Kembali awak media mempertanyakan terkait ketepatan waktunya, kapan nenek intu terkahir kali mendapatkan bantuan. Namun, lagi dan lagi kades tidak memberikan jawaban.
Sikap Kepala Desa yang dinilai Arogan dalam memberikan klarifikasi atau menjawab pertanyaan awak media terkait persoalan ini, memantik kritik keras dari Ketua Lembaga Aliansi Indonesia (LAI) Kabupaten Indragiri Hulu, Rudi.
Menurutnya, arogansi serta kurang kooperatif kepala desa di tengah persoalan menyangkut hak dasar warga rentan justru memperlihatkan lemahnya sensitivitas sosial dalam penyelenggaraan pemerintahan desa.
"Seharusnya pemerintah desa memahami betul bahwa lansia, janda jompo, dan warga miskin ekstrem adalah kelompok prioritas dalam BLT Dana Desa maupun bansos lainnya. Ini bukan sekadar kebijakan moral, tapi mandat regulasi,” tegas Rudi, Selasa (30/12/2025).

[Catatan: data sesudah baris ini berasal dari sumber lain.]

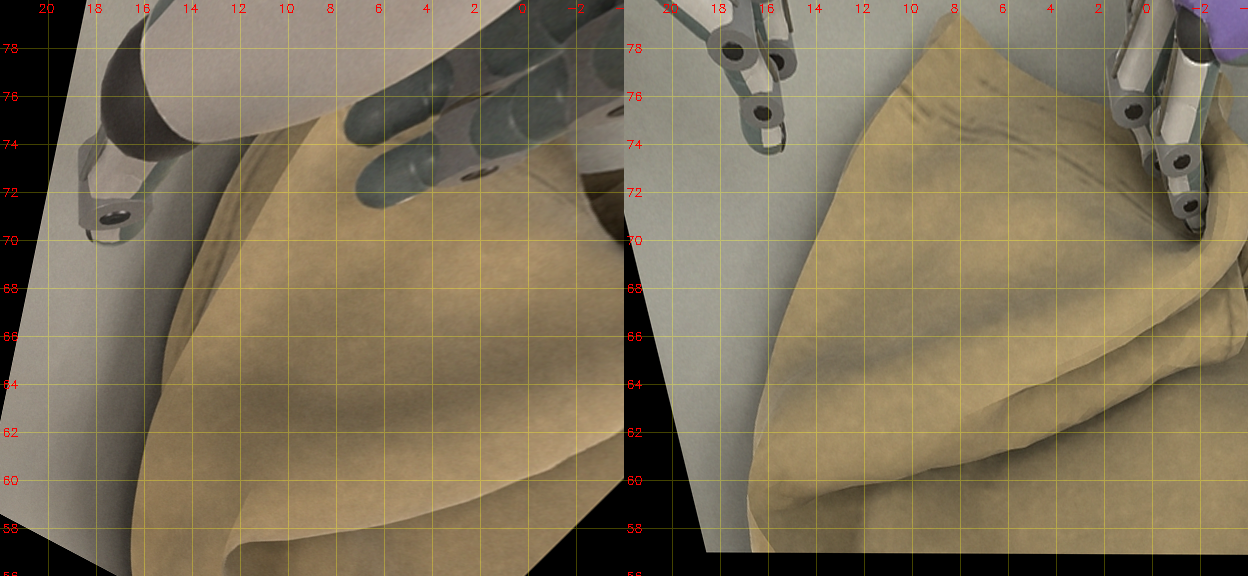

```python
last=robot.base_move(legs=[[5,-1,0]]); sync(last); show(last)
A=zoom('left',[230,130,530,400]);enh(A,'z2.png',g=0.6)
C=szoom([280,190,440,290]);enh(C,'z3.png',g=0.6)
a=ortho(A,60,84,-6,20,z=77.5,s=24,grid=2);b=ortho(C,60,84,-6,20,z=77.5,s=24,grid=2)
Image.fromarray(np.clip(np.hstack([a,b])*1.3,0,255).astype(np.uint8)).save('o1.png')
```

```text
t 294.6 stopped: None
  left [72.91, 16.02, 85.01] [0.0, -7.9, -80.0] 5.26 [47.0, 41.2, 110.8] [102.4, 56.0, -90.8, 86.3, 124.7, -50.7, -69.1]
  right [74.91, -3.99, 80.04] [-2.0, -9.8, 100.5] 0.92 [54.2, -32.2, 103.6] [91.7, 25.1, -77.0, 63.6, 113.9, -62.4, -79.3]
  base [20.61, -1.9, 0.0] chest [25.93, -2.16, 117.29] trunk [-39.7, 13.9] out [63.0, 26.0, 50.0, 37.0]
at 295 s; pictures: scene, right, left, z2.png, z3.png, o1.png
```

Ia menegaskan, dalam aturan BLT Dana Desa, keluarga miskin ekstrem dengan kriteria janda, duda, lansia, serta penderita penyakit kronis justru menjadi sasaran utama. Bahkan, di banyak desa, mayoritas penerima BLT DD adalah janda lansia.
Selain itu, program bantuan sosial Kemensos juga secara spesifik memprioritaskan lansia tunggal di atas usia 80 tahun yang hidup tanpa pendamping.
“Ketika kepala desa memilih bungkam dan tidak kooperatif terhadap pertanyaan publik, ini patut dipertanyakan. Sikap ini bisa dibaca sebagai bentuk arogansi kekuasaan di tingkat desa,” tambahnya dengan nada geram.
Rudi menegaskan pihaknya akan melakukan investigasi lebih lanjut untuk mengungkap dugaan ketidaktepatan penyaluran bantuan serta sejumlah kebobrokan di Desa Semelinang Tebing .
Ia juga mendesak aparat pengawas internal pemerintah untuk tidak tinggal diam.
“Inspektorat dan camat sebagai pihak yang memiliki fungsi pembinaan dan pengawasan harus bertindak lebih tegas. Monitoring dan evaluasi terhadap kinerja kepala desa harus diperketat, agar tidak ada lagi warga rentan yang terpinggirkan,” pungkasnya.